La mesa de trabajo para la revisión del salario mínimo se reactivó este martes en el Ministerio de Trabajo y Desarrollo Laboral (Mitradel); sin embargo, las marcadas diferencias entre las organizaciones sindicales impidieron avances significativos, a menos de 24 horas de la fecha límite para alcanzar un acuerdo. Si este miércoles no se logra un consenso, corresponderá al Órgano Ejecutivo establecer por decreto el nuevo salario mínimo que regirá a partir de enero de 2026.
En la reunión participaron las dos organizaciones de trabajadores acreditadas: la Confederación Nacional de Unidad Sindical Independiente (Conusi) y el Consejo Nacional de Trabajadores Organizados (Conato).

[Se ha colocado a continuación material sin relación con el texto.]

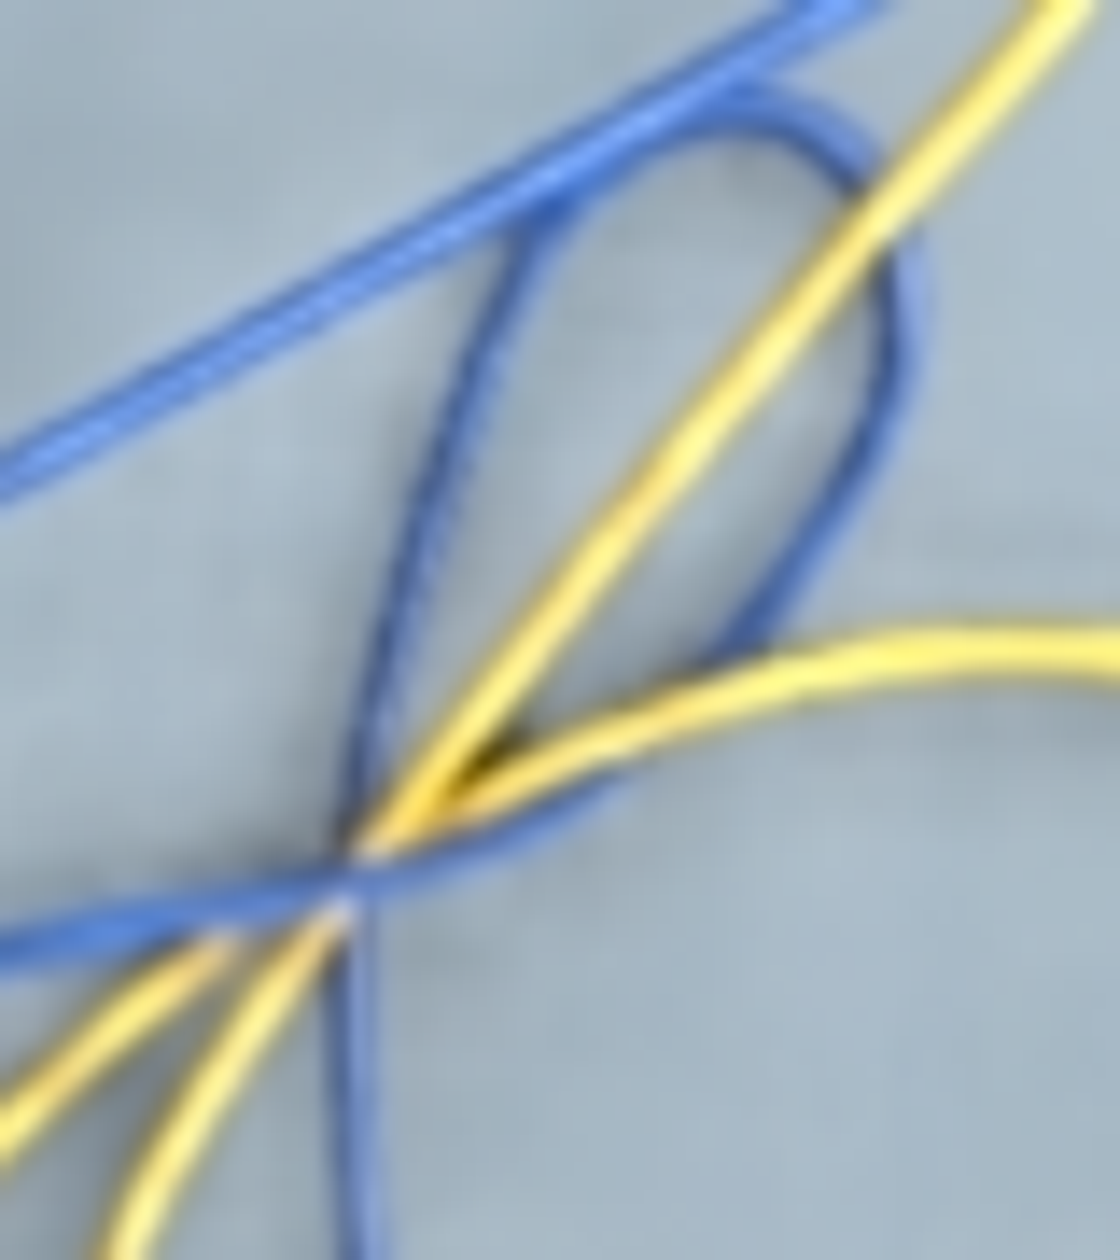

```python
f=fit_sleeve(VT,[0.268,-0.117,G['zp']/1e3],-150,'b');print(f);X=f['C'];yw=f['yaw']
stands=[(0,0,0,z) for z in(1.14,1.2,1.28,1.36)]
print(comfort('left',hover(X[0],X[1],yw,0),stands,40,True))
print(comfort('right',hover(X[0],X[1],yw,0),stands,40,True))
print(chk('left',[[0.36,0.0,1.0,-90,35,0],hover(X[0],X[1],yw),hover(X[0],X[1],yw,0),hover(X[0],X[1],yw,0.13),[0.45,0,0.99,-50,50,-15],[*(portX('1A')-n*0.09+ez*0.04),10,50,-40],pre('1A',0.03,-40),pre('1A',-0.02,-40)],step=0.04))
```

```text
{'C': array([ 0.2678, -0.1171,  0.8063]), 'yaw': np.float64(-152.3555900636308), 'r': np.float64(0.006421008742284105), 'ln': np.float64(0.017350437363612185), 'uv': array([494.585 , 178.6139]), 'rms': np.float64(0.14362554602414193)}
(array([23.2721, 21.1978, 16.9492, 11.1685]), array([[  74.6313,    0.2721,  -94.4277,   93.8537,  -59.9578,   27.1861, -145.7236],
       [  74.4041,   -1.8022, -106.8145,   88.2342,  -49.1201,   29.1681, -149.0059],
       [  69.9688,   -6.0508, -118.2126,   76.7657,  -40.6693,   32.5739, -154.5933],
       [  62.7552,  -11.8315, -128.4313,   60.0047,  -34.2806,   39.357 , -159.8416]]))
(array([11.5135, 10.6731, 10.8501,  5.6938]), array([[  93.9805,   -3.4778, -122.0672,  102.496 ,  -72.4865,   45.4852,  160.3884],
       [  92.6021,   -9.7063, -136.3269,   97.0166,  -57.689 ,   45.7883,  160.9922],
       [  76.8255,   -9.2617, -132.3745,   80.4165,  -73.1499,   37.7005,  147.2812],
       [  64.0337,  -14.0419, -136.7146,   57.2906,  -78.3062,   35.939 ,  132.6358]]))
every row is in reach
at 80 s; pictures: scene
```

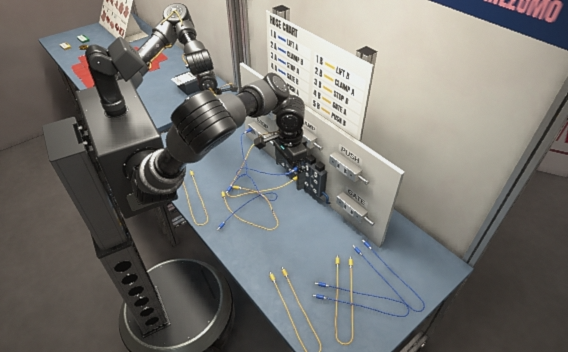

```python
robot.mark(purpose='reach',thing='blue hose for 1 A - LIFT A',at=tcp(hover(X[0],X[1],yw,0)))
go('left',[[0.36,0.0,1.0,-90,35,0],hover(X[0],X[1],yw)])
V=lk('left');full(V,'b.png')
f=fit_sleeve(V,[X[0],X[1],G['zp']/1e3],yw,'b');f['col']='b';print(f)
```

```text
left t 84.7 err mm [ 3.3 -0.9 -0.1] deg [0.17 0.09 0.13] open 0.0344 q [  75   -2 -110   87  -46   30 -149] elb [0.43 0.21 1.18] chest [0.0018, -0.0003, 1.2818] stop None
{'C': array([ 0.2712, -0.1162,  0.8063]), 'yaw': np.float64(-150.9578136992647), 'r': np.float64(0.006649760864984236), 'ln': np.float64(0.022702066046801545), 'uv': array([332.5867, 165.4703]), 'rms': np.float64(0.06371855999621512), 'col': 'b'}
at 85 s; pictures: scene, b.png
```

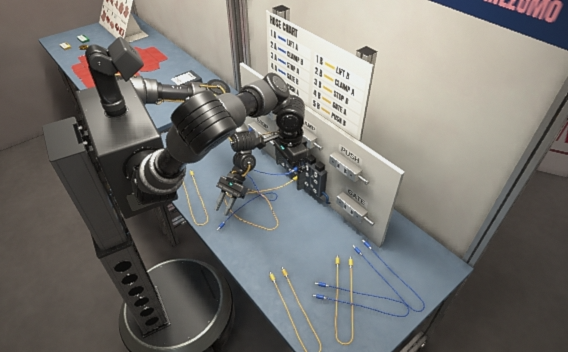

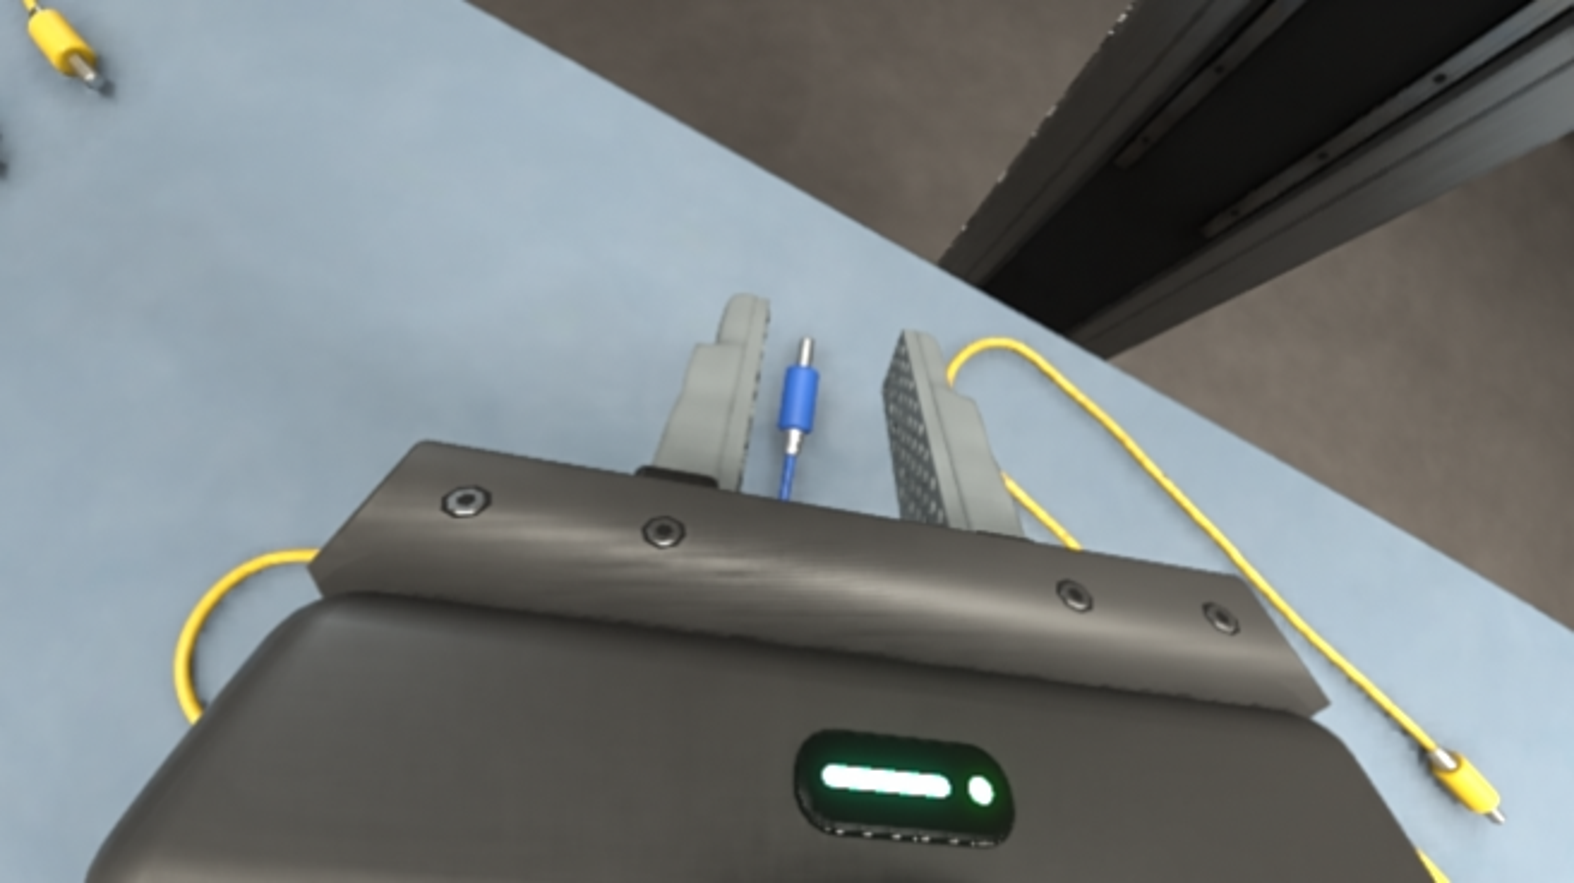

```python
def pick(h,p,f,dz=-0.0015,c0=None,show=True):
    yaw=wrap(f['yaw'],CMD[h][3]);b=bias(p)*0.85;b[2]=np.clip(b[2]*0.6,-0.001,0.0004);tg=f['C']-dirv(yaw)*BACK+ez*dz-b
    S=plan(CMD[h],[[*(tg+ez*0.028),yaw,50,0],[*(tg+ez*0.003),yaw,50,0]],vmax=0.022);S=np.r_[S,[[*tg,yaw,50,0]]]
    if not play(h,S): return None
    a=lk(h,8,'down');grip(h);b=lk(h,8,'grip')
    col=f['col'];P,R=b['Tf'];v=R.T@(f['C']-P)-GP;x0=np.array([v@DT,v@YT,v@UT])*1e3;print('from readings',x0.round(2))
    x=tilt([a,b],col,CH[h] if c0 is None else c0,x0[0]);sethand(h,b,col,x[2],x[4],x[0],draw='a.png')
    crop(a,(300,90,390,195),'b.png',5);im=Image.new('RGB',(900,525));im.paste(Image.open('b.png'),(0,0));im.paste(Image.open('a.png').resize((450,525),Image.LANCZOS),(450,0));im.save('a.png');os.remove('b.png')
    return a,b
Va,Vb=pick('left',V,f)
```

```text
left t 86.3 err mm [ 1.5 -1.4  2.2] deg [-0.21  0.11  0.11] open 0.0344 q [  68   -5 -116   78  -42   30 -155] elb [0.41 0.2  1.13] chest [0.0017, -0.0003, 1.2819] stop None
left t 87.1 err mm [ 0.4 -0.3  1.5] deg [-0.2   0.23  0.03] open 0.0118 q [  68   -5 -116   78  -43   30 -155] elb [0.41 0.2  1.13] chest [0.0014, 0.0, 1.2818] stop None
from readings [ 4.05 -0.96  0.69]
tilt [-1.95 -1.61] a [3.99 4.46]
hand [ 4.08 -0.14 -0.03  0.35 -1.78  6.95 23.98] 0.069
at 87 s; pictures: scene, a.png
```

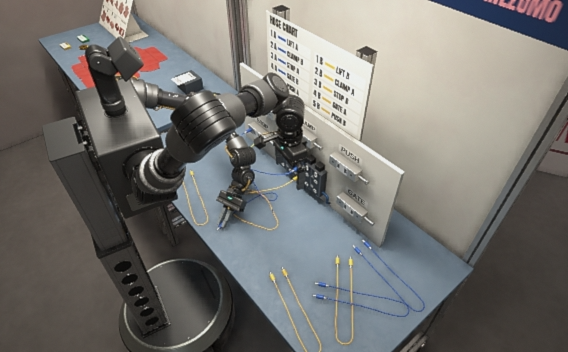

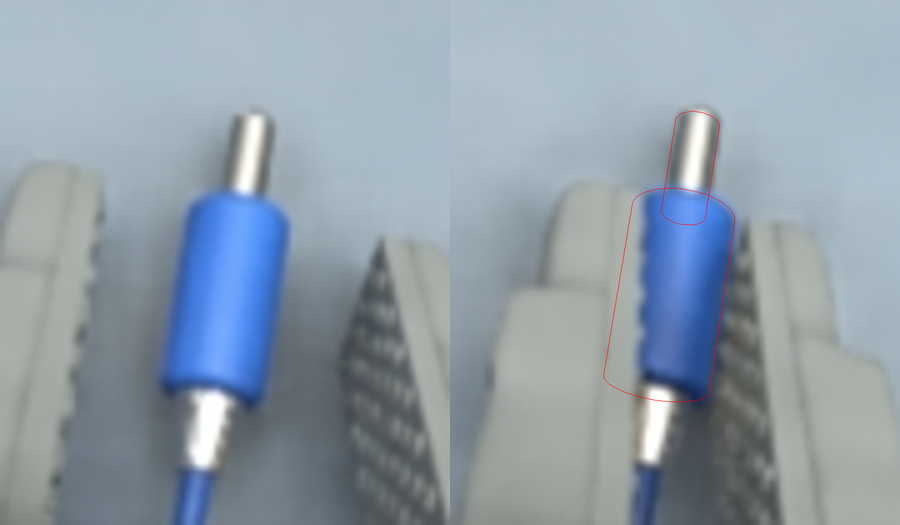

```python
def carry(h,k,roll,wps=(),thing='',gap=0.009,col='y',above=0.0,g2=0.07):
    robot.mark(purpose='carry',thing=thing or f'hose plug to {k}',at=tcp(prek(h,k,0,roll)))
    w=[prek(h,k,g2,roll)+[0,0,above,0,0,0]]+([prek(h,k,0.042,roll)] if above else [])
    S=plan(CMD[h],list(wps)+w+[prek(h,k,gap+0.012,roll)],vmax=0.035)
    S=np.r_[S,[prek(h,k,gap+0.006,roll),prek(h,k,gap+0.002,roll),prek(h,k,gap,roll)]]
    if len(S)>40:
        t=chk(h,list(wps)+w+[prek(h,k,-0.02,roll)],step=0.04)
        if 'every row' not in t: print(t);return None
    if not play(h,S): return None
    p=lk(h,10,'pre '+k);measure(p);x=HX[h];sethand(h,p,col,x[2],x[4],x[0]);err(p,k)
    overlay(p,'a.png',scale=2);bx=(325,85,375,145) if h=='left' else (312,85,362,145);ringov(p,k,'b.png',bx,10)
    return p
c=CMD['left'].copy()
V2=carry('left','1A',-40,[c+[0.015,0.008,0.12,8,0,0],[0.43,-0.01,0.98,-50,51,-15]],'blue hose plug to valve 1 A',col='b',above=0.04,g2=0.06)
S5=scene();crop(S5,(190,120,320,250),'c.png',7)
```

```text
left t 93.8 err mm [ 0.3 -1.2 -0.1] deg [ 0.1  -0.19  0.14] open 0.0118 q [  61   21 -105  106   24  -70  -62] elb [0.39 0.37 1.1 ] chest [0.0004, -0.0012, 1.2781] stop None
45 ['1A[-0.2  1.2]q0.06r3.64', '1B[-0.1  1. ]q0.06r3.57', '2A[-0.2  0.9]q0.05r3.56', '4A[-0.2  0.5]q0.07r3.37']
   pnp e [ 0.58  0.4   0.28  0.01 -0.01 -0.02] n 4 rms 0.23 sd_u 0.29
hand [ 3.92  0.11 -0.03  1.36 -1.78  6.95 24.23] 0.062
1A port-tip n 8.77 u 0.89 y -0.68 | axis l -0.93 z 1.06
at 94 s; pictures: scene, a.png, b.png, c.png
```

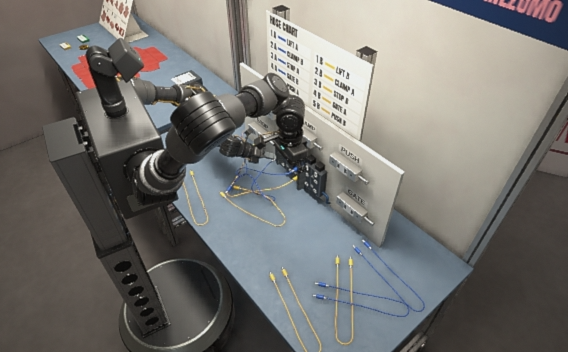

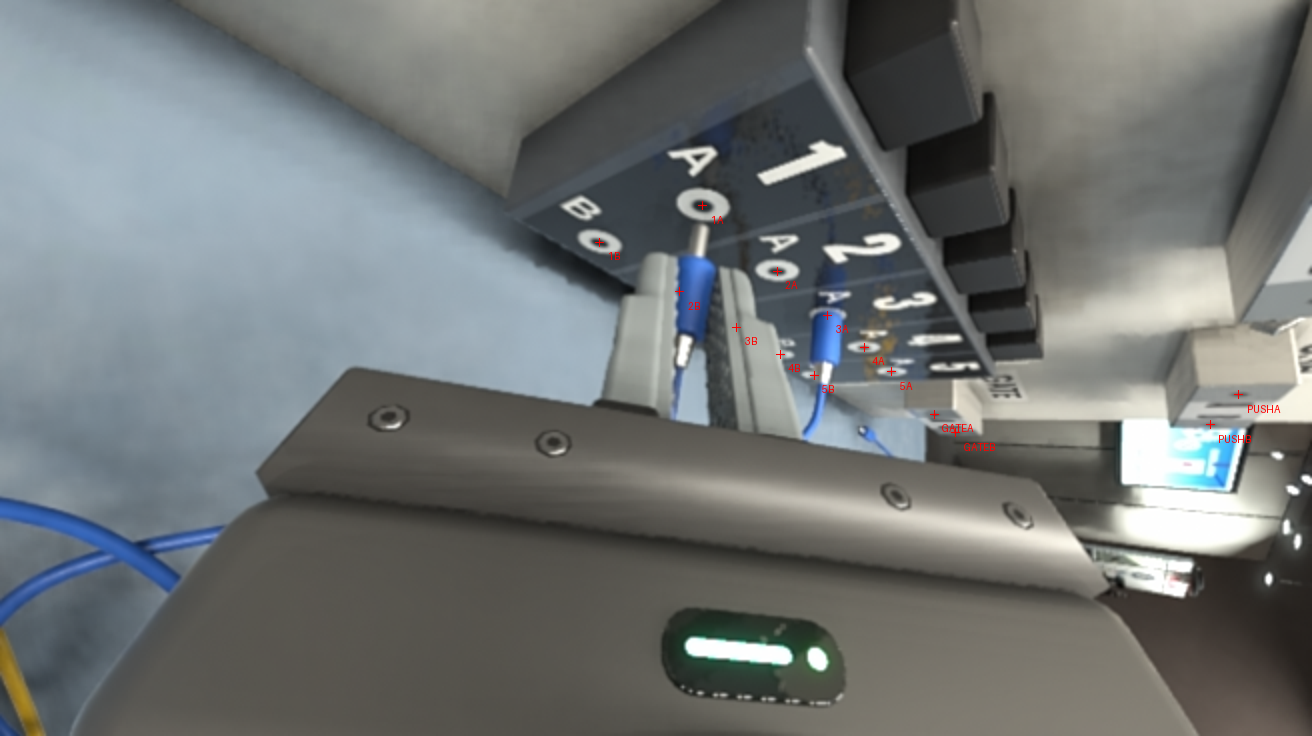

Ambas llevaron propuestas distintas y el Mitradel solicitó que fueran unificadas, pero Conusi rechazó la posibilidad de presentar una postura conjunta.
Conusi descarta unificar propuestas
Ariel Muñoz, representante de Conusi, aseguró que no aceptarán una propuesta unificada, ya que consideran que la planteada por Conato —un ajuste del 6%— “es una miseria” y refleja presuntas coincidencias previas con el sector empresarial.
Por su parte, Juan Samaniego, vocero de Conato, criticó lo que denominó una “actitud partidocrática” que, según él, no responde a las necesidades reales de los hogares panameños. “Lo que buscamos es recuperar poder adquisitivo”, manifestó.
La ministra de Trabajo, Jackeline Muñoz, detalló que la propuesta de Conusi contempla un aumento aproximado del 201%, con un salario mínimo unificado de 1,956 dólares mensuales para todas las actividades económicas. En tanto, Conato plantea un marco de negociación del 7% para las grandes empresas y 6% para las pequeñas.
Sector empresarial pendiente de presentar su propuesta
Hasta el cierre de la sesión, el sector empresarial no había entregado su propuesta formal, la cual deberá presentarse entre este martes y miércoles. De no lograrse un acuerdo tripartito antes del cierre oficial de la mesa, el Ejecutivo quedará facultado para definir el ajuste mediante decreto.
El debate ocurre en un contexto regional en el que países como Colombia, Costa Rica y México discuten o han aprobado incrementos salariales significativos, impulsados por la inflación acumulada de los últimos años.